A l’instar du nouveau pape, le père Frédéric Rossignol, de la congrégation du Saint-Esprit, a quitté sa terre belge natale, pour partir en mission dans un pays plus pauvre, le Vietnam. Lors d’une année sabbatique en 2019 en Amérique Latine, il a même baroudé sac à dos durant trois semaines dans le nord du Pérou, là où vivait l’évêque Robert Prevost, devenu pape.
Une conférence épiscopale de Belgique en plein renouvellement
La Conférence épiscopale de Belgique entre dans une nouvelle phase de son histoire avec ces deux nominations décidées par le pape Léon XIV. Composée de l’ensemble des évêques du pays, elle veille à la cohérence pastorale et à la collégialité au sein de l’Église catholique belge, conformément au droit canon. Cette instance nationale bilingue, présidée par l’archevêque de Malines-Bruxelles, coordonne des domaines essentiels tels que la catéchèse, la liturgie, la formation, la communication et les actions en faveur de la justice et de la paix.
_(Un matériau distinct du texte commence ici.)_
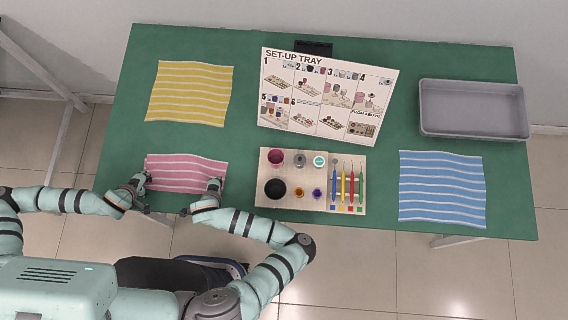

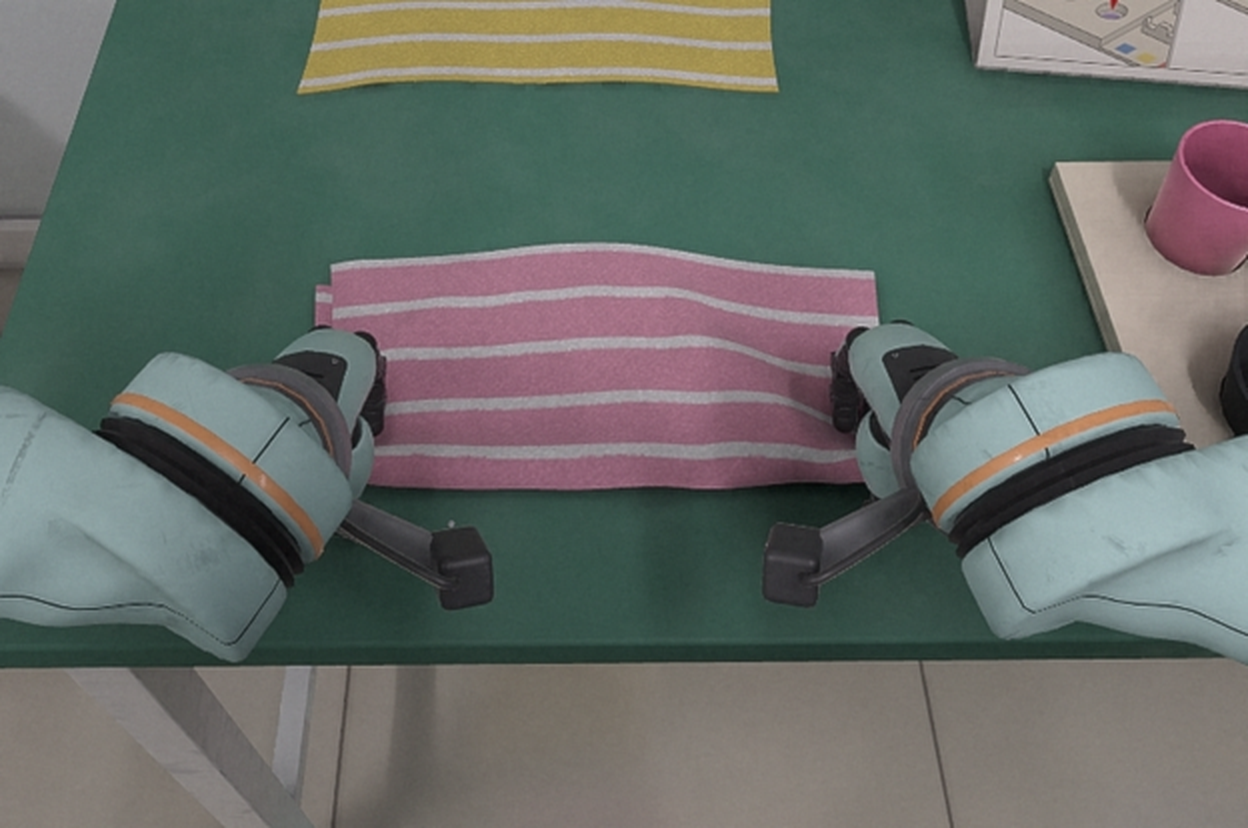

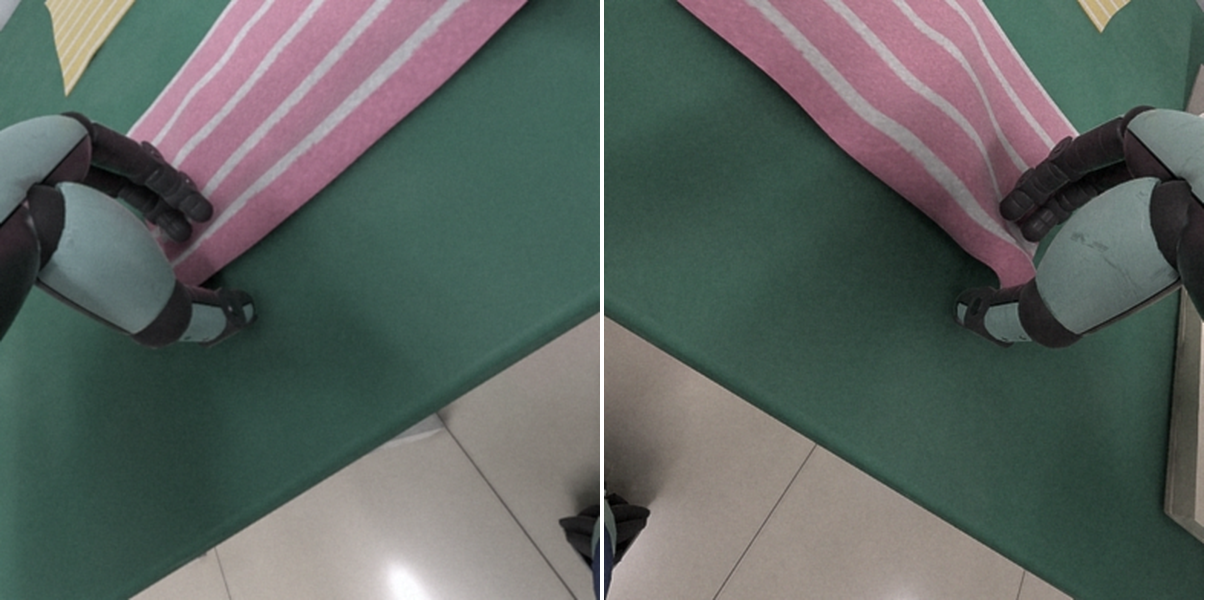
La Conférence prend également position sur les grandes questions éthiques, sociales et politiques de la société belge, par la voix de son porte-parole, le père jésuite Tommy Scholtès. Elle est administrée par un secrétaire général, Bruno Spriet, théologien laïc de 39 ans. Fidèle aux orientations du Vatican, la Conférence épiscopale adapte les décisions du Saint-Siège aux réalités locales et favorise la collaboration fraternelle entre les diocèses.
À l’image d’un gouvernement, les évêques se répartissent les domaines selon leurs compétences et travaillent avec des spécialistes pour approfondir chaque sujet. L’arrivée du père Fabien Lejeusne et du père Frédéric Rossignol entraînera une réorganisation interne, avec de nouveaux rôles au sein de la Conférence et, à terme, au sein de leurs conseils épiscopaux respectifs.
Ces ordinations à Namur et Tournai marqueront aussi un temps de reconnaissance pour Mgr Pierre Warin et Mgr Guy Harpigny, qui ont guidé leurs diocèses durant de longues années.